情報処理推進機構(IPA)は4月18日,「暗号モジュール試験及び認証制度(JCMVP:Japan Cryptographic Module Validation Program)」の試験運用を6月から開始することを発表した。JCMVPとは,ベンダーなどが開発した暗号製品(暗号モジュール)において暗号アルゴリズムが適切に実装されているかどうかを試験する制度。合格すれば認証を与える。試験運用期間中は,数件を無償で試験する。正式運用開始は2007年4月を予定。
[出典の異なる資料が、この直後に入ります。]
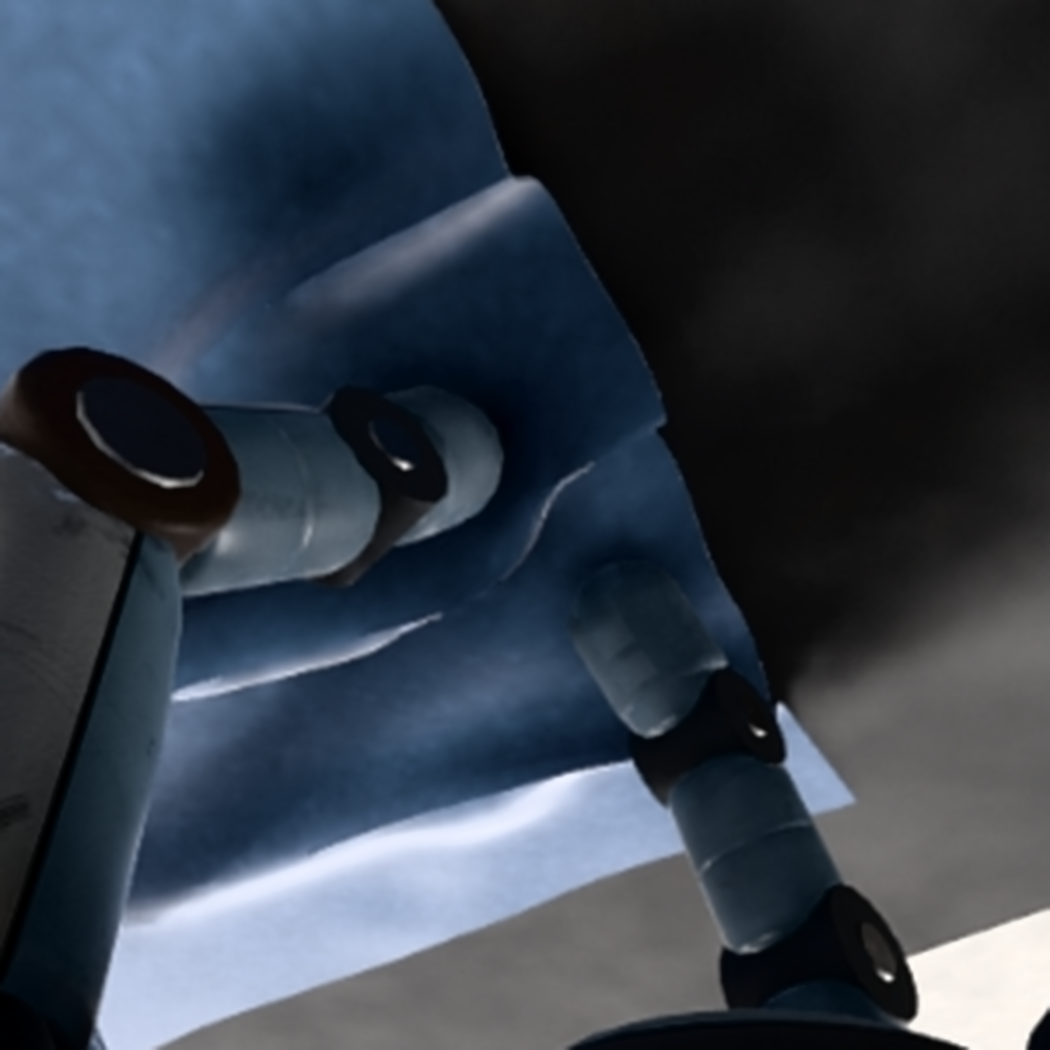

 セキュリティ製品の評価・認証制度としては,「ISO/IEC 15408」に基づいた「ITセキュリティ評価・認証制度」が存在するが,暗号アルゴリズムの評価はISO/IEC 15408の対象外。このためIPAでは,暗号アルゴリズムが適切に実装されているかどうかを試験および認証するためのJCMVPを策定し,2007年4月からの正式運用に向けて現在準備を進めている。試験対象となるのは,主に「電子政府推奨暗号リスト」に記載されている暗号アルゴリズム。

 JCMVPがベースとするのは,暗号モジュールのセキュリティ要件を定めた国際標準規格「ISO/IEC 19790」および米連邦情報処理規格「FIPS PUB 140-2」。暗号モジュールがこれらのセキュリティ要件を満たしているかどうかを判断するための「試験要件」をIPAが策定し,それに基づいて試験を実施する。試験に合格すれば,JCMVPの認証を付与する。

 「2005年12月に政府決定された『政府機関の情報セキュリティ対策のための統一基準』では,暗号アルゴリズムが適切に実装されているかどうかを確認する必要があるとしている。JCMVPは,このことを確認できる制度であり,同統一基準の推進に貢献できる」(IPA)とする(関連記事)。